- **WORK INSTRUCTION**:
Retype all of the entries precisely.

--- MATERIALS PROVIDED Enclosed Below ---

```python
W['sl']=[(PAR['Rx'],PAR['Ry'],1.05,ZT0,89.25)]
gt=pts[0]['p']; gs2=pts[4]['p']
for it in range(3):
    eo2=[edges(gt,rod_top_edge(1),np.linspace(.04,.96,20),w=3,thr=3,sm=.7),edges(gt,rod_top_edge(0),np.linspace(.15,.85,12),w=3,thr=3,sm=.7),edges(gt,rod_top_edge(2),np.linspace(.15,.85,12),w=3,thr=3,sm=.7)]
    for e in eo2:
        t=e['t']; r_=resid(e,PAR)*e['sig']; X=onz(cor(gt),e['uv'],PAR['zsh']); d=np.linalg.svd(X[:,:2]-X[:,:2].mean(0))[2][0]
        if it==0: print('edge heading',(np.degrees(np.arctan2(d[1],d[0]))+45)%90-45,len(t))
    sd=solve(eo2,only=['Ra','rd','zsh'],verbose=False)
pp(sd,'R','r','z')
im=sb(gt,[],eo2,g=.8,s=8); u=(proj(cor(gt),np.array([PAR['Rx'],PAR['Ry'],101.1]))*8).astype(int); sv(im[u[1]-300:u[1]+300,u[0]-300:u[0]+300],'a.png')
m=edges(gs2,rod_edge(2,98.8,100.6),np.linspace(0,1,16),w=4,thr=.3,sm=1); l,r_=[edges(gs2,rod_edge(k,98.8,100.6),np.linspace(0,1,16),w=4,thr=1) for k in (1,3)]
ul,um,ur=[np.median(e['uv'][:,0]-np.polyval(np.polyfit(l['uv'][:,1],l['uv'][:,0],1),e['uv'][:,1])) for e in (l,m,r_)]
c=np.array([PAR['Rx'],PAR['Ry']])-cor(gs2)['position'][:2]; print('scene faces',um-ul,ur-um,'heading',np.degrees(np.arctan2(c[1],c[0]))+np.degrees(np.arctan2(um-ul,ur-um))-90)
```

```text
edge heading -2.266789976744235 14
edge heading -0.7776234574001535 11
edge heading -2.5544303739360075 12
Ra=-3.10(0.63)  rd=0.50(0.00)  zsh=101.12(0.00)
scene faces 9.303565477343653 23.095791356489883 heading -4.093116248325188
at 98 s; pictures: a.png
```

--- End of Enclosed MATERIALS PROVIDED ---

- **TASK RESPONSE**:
```python
W['sl']=[(PAR['Rx'],PAR['Ry'],1.05,ZT0,89.25)]
gt=pts[0]['p']; gs2=pts[4]['p']
for it in range(3):
    eo2=[edges(gt,rod_top_edge(1),np.linspace(.04,.96,20),w=3,thr=3,sm=.7),edges(gt,rod_top_edge(0),np.linspace(.15,.85,12),w=3,thr=3,sm=.7),edges(gt,rod_top_edge(2),np.linspace(.15,.85,12),w=3,thr=3,sm=.7)]
    for e in eo2:
        t=e['t']; r_=resid(e,PAR)*e['sig']; X=onz(cor(gt),e['uv'],PAR['zsh']); d=np.linalg.svd(X[:,:2]-X[:,:2].mean(0))[2][0]
        if it==0: print('edge heading',(np.degrees(np.arctan2(d[1],d[0]))+45)%90-45,len(t))
    sd=solve(eo2,only=['Ra','rd','zsh'],verbose=False)
pp(sd,'R','r','z')
im=sb(gt,[],eo2,g=.8,s=8); u=(proj(cor(gt),np.array([PAR['Rx'],PAR['Ry'],101.1]))*8).astype(int); sv(im[u[1]-300:u[1]+300,u[0]-300:u[0]+300],'a.png')
m=edges(gs2,rod_edge(2,98.8,100.6),np.linspace(0,1,16),w=4,thr=.3,sm=1); l,r_=[edges(gs2,rod_edge(k,98.8,100.6),np.linspace(0,1,16),w=4,thr=1) for k in (1,3)]
ul,um,ur=[np.median(e['uv'][:,0]-np.polyval(np.polyfit(l['uv'][:,1],l['uv'][:,0],1),e['uv'][:,1])) for e in (l,m,r_)]
c=np.array([PAR['Rx'],PAR['Ry']])-cor(gs2)['position'][:2]; print('scene faces',um-ul,ur-um,'heading',np.degrees(np.arctan2(c[1],c[0]))+np.degrees(np.arctan2(um-ul,ur-um))-90)
```

```text
edge heading -2.266789976744235 14
edge heading -0.7776234574001535 11
edge heading -2.5544303739360075 12
Ra=-3.10(0.63)  rd=0.50(0.00)  zsh=101.12(0.00)
scene faces 9.303565477343653 23.095791356489883 heading -4.093116248325188
at 98 s; pictures: a.png
```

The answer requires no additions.